Au XVIIIe siècle, au Brésil, les confréries du Rosaire ou confréries de Notre-Dame du Rosaire (Irmandade de Nossa Senhora do Rosário) se répandent chez les esclaves noirs [18],[19], car elles sont ouvertes à tous et aux personnes de toute condition et de toute couleur : elles comprenaient des membres noirs libres et des membres noirs esclaves — qui pouvaient cependant exercer des responsabilités au sein de la confrérie, durant un an — des officiers blancs et des officiers noirs, par exemple dans la Confrérie du Rosaire des Noirs de Bacalhau, un hameau aux environs de la ville de Mariana, dans l'État du Minas Gerais[20]. Au Minas Gerais il existe, à la fin des années 1720, des confréries du Rosaire dans toutes les villes importantes et dans certains bourgs en plein développement : São João del-Rei (1708), Sabará (1713), Mariana (avant 1715), Ouro Preto (1715, ultérieurement Vila Rica), Vila do Principe (1716) et Antônio Dias (1718, ultérieurement Vila Rica)[21],[22].
En France, la Révolution cherche à étouffer toute trace de christianisme et de piété catholique notamment à Saumur où les chapelets sont brûlés en place publique et interdits par un arrêté[23]. Tandis qu'en Bretagne puis en Vendée, le chapelet et le Rosaire deviennent comme la cocarde blanche le signe de reconnaissance contre-révolutionnaire des royalistes, chouans et vendéens, qui le portent à la boutonnière ou autour du cou comme Jacques Cathelineau, ce qui permettait de reconnaître les camps des soldats de loin.
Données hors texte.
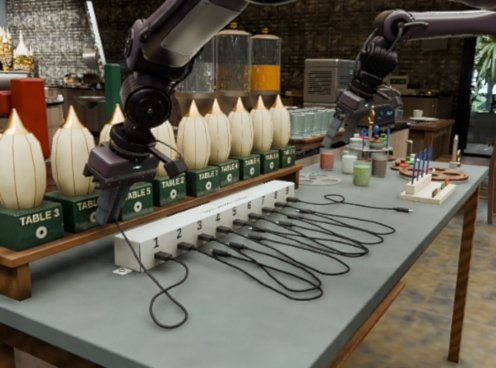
Les confréries du Rosaire subsistent clandestinement, par exemple en Provence à Marseille où dom Joseph de Martinet, unique survivant du massacre des pères chartreux, prêche clandestinement le Rosaire : le 7 octobre 1794, pendant la fête du Rosaire se déroule par exemple la réception d'un membre de l'assistance dans la confrérie du Rosaire[24].
Les confréries historiques
Saint-Amand-sur-Sèvre (79) dans le Bocage vendéen : Confrérie du Rosaire propriétaire d'un retable de la Vierge, classé MH, XVIIe ou XVIIIe siècles, dans le transept septentrional de l'église. Attestée en 1654, visite pastorale du doyen L. Guérin délégué de l'évêque du nouveau diocèse de La Rochelle : "Le Rosaire qui y est étably produit tous les jours des effetz qu'on doit attendre d'une si saincte Institution" (AD17, L. Pérouas, Le Diosèse de La Rochelle..., p.165-168.